De Nederlandsche Bank (Central Bank of the Netherlands), another NGFS member, has already conducted an energy transition stress test, while many more of the 50+ members globally are also reviewing this possibility. Most of these supervise both commercial banks and insurers, as well as making their own investments. However, the consortium lacks a key player, the Federal Reserve (central bank) of the US.

The initial aim of the NGFS is to incorporate climate change into economic models of financial stability, and improve the information that helps evaluate climate risk. Thus, even if central banks do not take direct action to influence the transition to a greener economy, they can still make use of other options alongside the coordination role proposed in ‘The Green Swan.’
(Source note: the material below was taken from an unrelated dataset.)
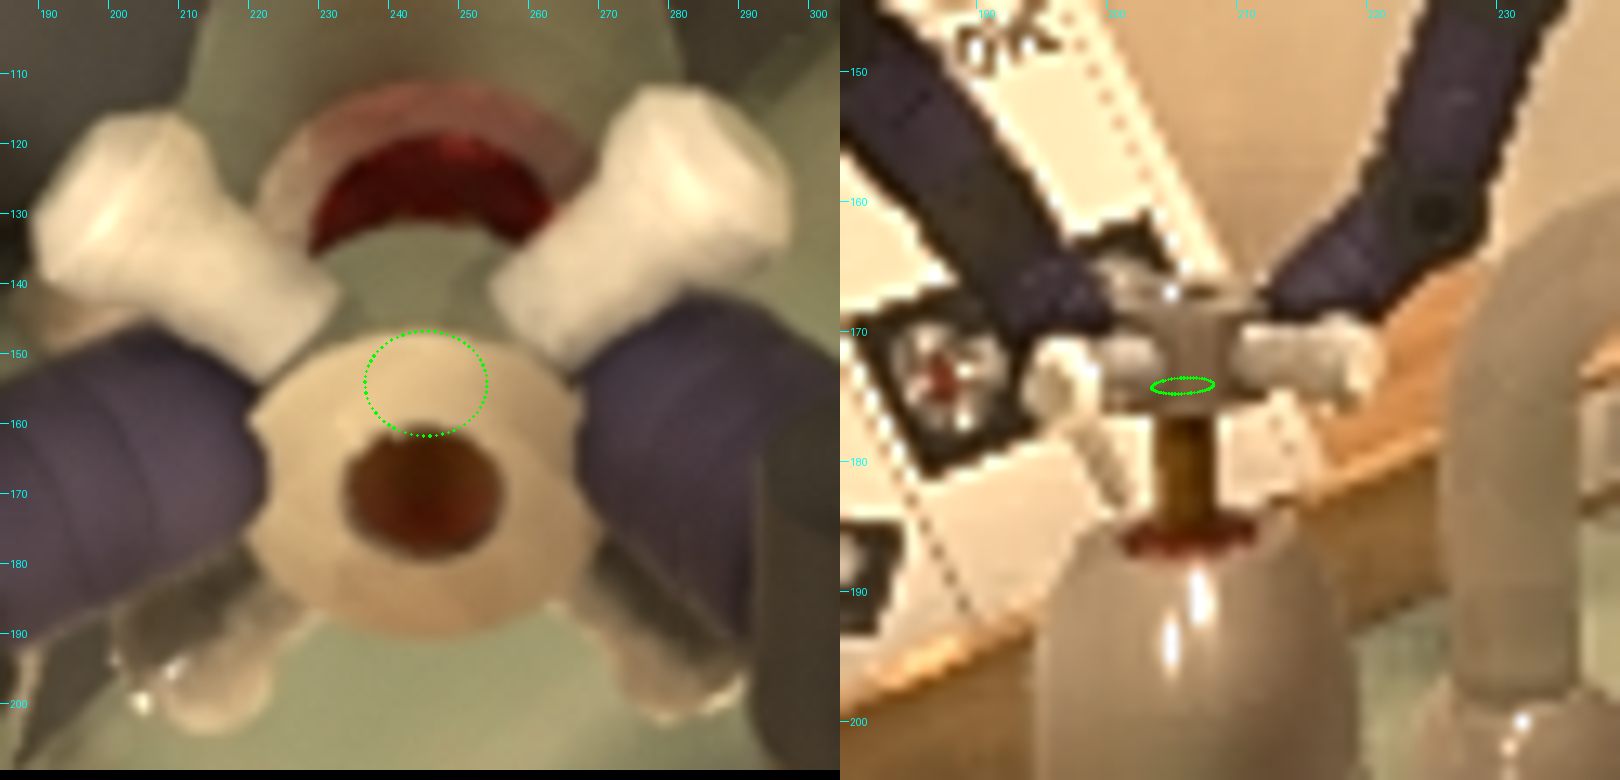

For instance, they can compel climate disclosure by the financial organisations they supervise. In many countries this does not require separate government legislation.  But before this is made mandatory, pioneers in the field such as members of the Taskforce on Climate-related Financial Disclosures (TCFD) – a global high-level group promoting better reporting, have been advocating voluntary climate scenario analysis. This requires assessing risks experienced by banks at various degrees of global warming.
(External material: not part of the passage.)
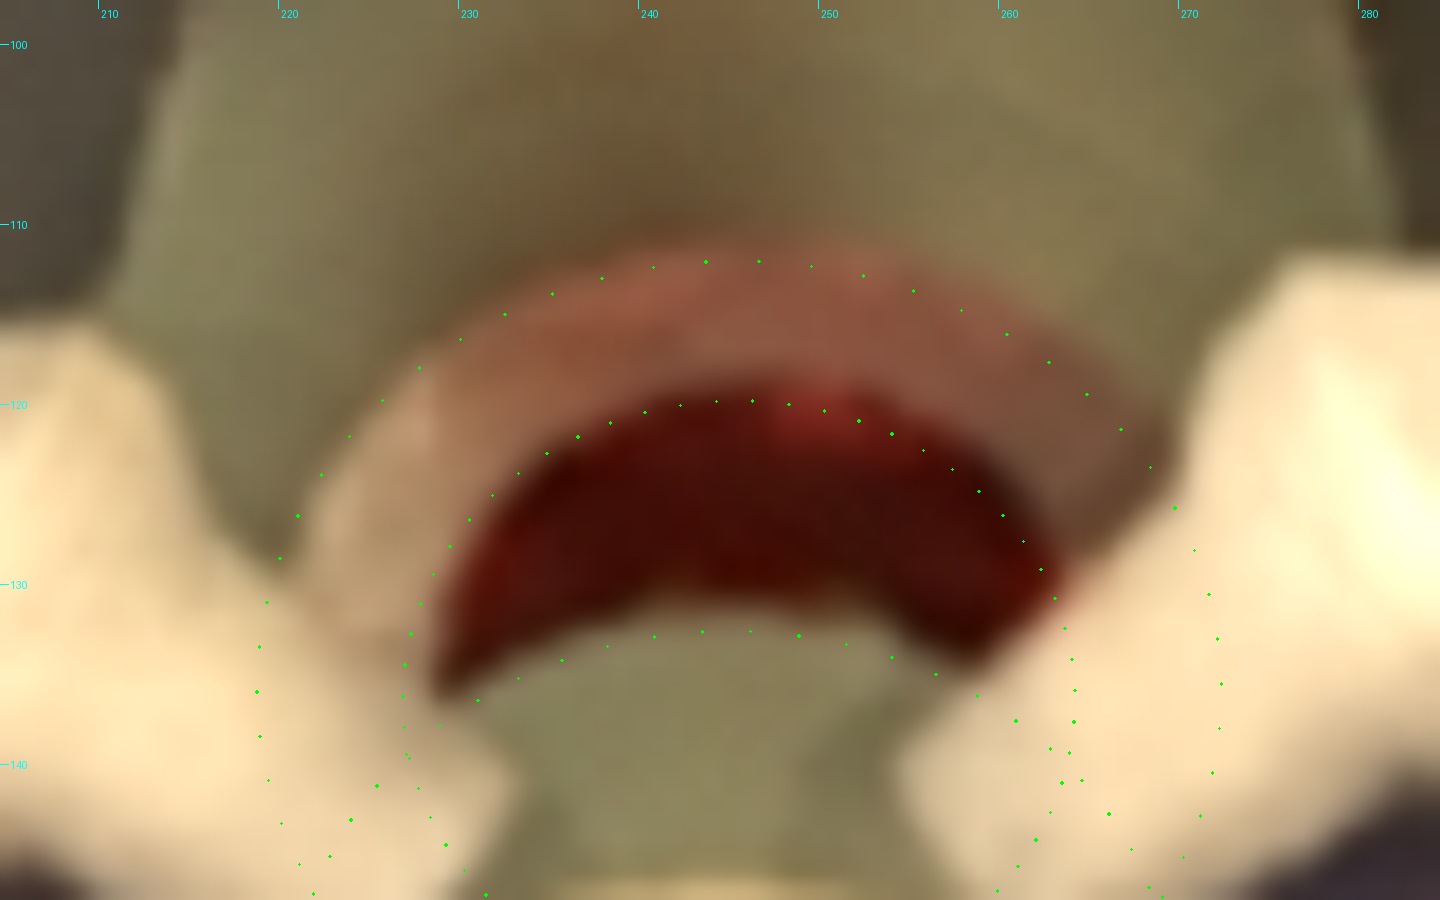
That means obtaining appropriate data through meticulous investigations that central banks have never conducted, such as understanding the potential impact of floods or hurricanes on cities they have never examined. At this early stage, data ambiguities have become apparent, according to Morgan Despres.

For example, no two approaches to modelling physical risk to real estate are identical. The extent of flood risk is not visible to the central banks, who have no information on the exposure of mortgage lending by a particular commercial bank. In addition, each segment in the chain is reliant on other segments. “If the financial sector is working on climate risk disclosure but clients are not, we’re hampered in terms of inputting our own disclosures”, points out Simon Connell, sustainability strategy head at the commercial bank Standard Chartered.
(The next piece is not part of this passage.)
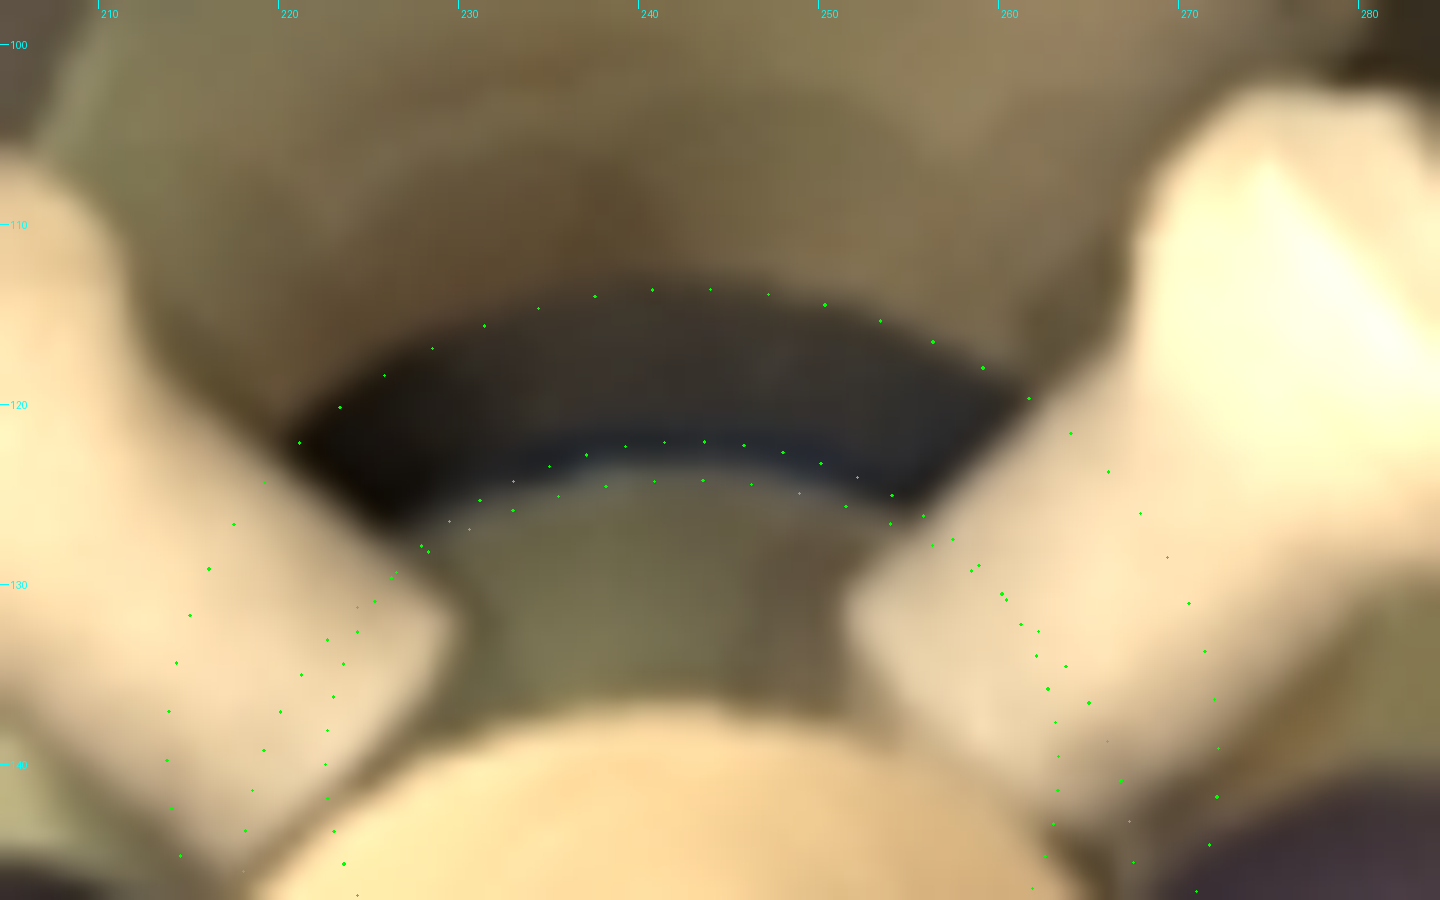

Agreement on effective and standardised reporting techniques is one solution under scrutiny by the TCFD to help chart a pathway through the data required.  This could take several years to develop for both physical and transition risk (financial risk from adjusting towards a lower-carbon economy). Transition risk depends on views of the development of fossil fuel policy, for example. These are forward-looking and thus more subjective than historic reporting on the year’s activities

Another more conventional activity under discussion is the integration of sustainable investment criteria into central bank portfolio management (pension funds, their own accounts and foreign reserves).

For instance, Banque de France in 2019 stated in its first Responsible Investment Report that it would now include environment, social and governance (ESG) criteria in its asset management and apply a best-in-class approach based on firms’ ESG scores and climate performance. It will also adopt a voting policy that includes provisions on non-financial transparency and also increase its general meeting attendance rate.

Of all these possibilities, the most widely expected among the majority of the banks is mandatory reporting. Mark Carney already signalled this in autumn 2019, calling for a two-year timeframe to agree rules on climate risk reporting or expect them to become compulsory.

But shortcuts may be available anyway, as Simon Connell explains: “It is critical for TCFD to develop detailed disclosure models for financial participants and the clients we serve. But they are not available yet so we may have to more quickly arrive at a rough answer”, he says.

Clearly, the divergence between policy makers, banks and financial organisations is a risk in itself to both climate and economy as conflict obstructs global cooling and could generate unpredictable events. By offering to coordinate between them, the authors of ‘The Green Swan’ show central banks themselves can diminish that transitional risk.